Hello, my name is Grigory. I am a Java developer with 15+ experience.
In my work I use Intellij IDEA as IDE and Maven as build tool for most projects. During my work, I had to deal with problems when a Maven project was successfully assembled via the command line, but was not imported into IDEA. Typically, such problems occur when additional plugins are used to resolve dependencies. For example: eclipse OSGI project (but not only). Therefore, let me introduce you to my plugin for working with Maven for IDEA - GMaven, which is designed to solve this problem.
IDEA Bundled Maven-plugin problems
I am familiar with the source codes of the IDEA bundled Maven-plugin (IBMP). IBMP for resolving dependencies and obtaining project models uses its own custom process, which is somewhat reminiscent of a maven daemon. It is built from low-level Maven service components: ProjectBuilder, ModelInterpolator, ProjectDependenciesResolver and etc.

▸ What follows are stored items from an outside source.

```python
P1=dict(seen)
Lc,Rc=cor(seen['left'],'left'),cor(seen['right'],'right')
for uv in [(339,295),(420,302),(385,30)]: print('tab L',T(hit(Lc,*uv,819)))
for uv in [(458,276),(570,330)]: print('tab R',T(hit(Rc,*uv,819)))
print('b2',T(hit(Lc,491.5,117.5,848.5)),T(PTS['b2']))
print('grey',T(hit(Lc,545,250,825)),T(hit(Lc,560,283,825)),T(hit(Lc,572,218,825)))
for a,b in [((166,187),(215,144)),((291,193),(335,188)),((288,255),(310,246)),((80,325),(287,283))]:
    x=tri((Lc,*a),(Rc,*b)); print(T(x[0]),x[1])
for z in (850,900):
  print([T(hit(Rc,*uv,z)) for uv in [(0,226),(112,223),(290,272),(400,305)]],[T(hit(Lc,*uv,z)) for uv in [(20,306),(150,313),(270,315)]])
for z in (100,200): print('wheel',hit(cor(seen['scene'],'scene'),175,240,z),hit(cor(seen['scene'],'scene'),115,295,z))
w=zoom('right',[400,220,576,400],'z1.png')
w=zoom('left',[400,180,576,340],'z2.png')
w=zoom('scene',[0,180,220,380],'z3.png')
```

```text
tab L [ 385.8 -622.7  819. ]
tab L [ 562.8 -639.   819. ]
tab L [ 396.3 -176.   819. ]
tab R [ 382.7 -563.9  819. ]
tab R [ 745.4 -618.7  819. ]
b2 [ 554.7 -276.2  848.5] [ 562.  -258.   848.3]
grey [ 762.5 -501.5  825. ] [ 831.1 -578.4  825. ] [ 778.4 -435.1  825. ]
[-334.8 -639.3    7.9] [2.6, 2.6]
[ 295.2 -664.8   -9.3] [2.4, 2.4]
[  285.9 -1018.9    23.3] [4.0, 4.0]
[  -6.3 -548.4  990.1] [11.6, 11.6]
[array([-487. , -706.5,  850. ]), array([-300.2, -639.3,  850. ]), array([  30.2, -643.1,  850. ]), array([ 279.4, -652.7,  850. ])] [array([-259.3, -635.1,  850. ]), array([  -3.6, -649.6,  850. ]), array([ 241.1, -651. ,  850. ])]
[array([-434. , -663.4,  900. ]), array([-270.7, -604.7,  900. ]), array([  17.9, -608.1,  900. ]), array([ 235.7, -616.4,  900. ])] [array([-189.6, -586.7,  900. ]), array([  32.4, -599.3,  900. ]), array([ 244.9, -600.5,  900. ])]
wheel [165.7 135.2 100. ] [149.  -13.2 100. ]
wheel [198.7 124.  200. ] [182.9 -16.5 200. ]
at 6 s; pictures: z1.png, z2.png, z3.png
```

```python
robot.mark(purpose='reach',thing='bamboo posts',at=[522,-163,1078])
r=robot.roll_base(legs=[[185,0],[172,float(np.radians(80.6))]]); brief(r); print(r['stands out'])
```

Due to complete customization and reuse of the their Maven process, they received the following advantages:
- the process is more lightweight than the original maven;
- due to this, the speed of resolving dependencies and obtaining a projects model is higher;
- it's easier to add features for the IDE.
But there are also problems:
- If a new features appears in Maven, then as a rule you have to manually add it to IBMP process;
- Maven changes frequently inside - method signatures changes, new classes appear. This causes backward compatibility problems (recent problems: maven3.8.5, maven4.0-aplha5, maven4.0-aplha7, Maven 4: Cannot sync a project using model version 4.1.0).
- hard to maintain;
To summarize, we can say that the main problem is IBMP that its process for resolving dependencies differs from the original Maven process when launched via the command line.
My idea
So I had an idea - why not resolve the project's dependencies using a native Maven plugin and thereby use the full original Maven lifecycle.
Let's look at an example of the simplest Maven plugin:
@Mojo(
name = "my_task_name", defaultPhase = NONE,
aggregator = true, requiresDependencyResolution = TEST
)
public class ResolveProjectMojo extends AbstractMojo {}
Even such a simple plugin, thanks to the parameter requiresDependencyResolution = TEST (TEST is the top-level scope), will download all dependencies if necessary and resolve them, adding resolved artifacts to the Maven project model. My Maven-plugin code is not much more complicated than this example. Its main idea is to resolve dependencies and extracting the configuration of a number of plugins necessary for the correct import of the project model into IDEA.(maven-compiler-plugin, build-helper-maven-plugin and etc). As a result, I wrote my own plugin for Intellij IDEA to support Maven - GMaven (because my name is Grigoriy 🙂), which uses the native Maven plugin to resolve dependencies.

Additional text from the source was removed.